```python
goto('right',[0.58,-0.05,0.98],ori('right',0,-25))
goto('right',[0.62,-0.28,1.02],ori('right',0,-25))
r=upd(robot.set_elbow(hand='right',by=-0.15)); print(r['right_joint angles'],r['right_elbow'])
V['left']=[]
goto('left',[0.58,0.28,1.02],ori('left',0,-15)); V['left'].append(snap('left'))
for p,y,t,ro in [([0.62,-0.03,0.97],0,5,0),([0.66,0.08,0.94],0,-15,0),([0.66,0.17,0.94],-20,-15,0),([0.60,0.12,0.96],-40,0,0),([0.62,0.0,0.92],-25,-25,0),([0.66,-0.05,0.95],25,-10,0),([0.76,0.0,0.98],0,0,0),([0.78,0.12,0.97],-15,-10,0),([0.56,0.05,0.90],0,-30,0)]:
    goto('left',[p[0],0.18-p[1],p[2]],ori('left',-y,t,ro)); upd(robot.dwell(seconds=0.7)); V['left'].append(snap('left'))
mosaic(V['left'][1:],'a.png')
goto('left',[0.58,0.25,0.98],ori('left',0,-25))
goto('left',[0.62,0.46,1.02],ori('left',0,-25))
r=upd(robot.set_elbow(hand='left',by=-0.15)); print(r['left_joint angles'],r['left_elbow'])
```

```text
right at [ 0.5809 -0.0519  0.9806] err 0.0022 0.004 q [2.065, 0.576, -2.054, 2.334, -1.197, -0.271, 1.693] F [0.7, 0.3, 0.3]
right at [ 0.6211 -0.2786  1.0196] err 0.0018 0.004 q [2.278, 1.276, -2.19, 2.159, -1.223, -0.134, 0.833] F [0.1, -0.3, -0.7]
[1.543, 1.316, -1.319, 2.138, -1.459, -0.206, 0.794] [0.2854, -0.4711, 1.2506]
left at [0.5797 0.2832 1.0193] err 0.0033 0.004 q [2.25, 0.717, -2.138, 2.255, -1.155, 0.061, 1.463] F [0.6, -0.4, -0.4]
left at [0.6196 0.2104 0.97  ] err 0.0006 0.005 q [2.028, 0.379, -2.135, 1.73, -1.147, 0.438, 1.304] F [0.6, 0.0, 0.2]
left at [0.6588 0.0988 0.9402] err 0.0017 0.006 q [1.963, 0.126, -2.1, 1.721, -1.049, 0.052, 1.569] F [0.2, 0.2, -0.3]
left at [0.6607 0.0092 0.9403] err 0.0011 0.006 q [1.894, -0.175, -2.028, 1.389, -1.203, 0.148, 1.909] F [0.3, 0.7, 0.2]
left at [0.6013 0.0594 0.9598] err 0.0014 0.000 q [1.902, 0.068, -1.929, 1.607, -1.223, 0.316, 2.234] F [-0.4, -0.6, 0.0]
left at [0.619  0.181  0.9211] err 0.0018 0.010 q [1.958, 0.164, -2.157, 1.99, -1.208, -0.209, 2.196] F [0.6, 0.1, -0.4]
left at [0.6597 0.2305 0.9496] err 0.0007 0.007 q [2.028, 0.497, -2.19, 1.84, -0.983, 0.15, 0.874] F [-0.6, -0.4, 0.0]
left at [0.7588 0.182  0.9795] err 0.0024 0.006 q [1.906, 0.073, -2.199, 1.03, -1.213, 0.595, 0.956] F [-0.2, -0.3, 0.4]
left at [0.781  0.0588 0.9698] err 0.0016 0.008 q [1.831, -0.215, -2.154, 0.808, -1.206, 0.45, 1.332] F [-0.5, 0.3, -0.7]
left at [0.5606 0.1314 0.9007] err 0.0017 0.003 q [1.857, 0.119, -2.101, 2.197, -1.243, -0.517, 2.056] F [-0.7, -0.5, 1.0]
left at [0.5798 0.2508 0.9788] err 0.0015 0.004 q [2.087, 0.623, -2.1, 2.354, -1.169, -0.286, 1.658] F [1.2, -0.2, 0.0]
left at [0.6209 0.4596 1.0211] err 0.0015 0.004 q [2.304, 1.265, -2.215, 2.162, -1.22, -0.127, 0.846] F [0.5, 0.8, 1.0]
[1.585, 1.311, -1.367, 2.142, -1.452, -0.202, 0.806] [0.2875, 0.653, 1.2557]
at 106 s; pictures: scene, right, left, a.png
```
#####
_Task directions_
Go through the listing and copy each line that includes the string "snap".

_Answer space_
goto('left',[0.58,0.28,1.02],ori('left',0,-15)); V['left'].append(snap('left'))
    goto('left',[p[0],0.18-p[1],p[2]],ori('left',-y,t,ro)); upd(robot.dwell(seconds=0.7)); V['left'].append(snap('left'))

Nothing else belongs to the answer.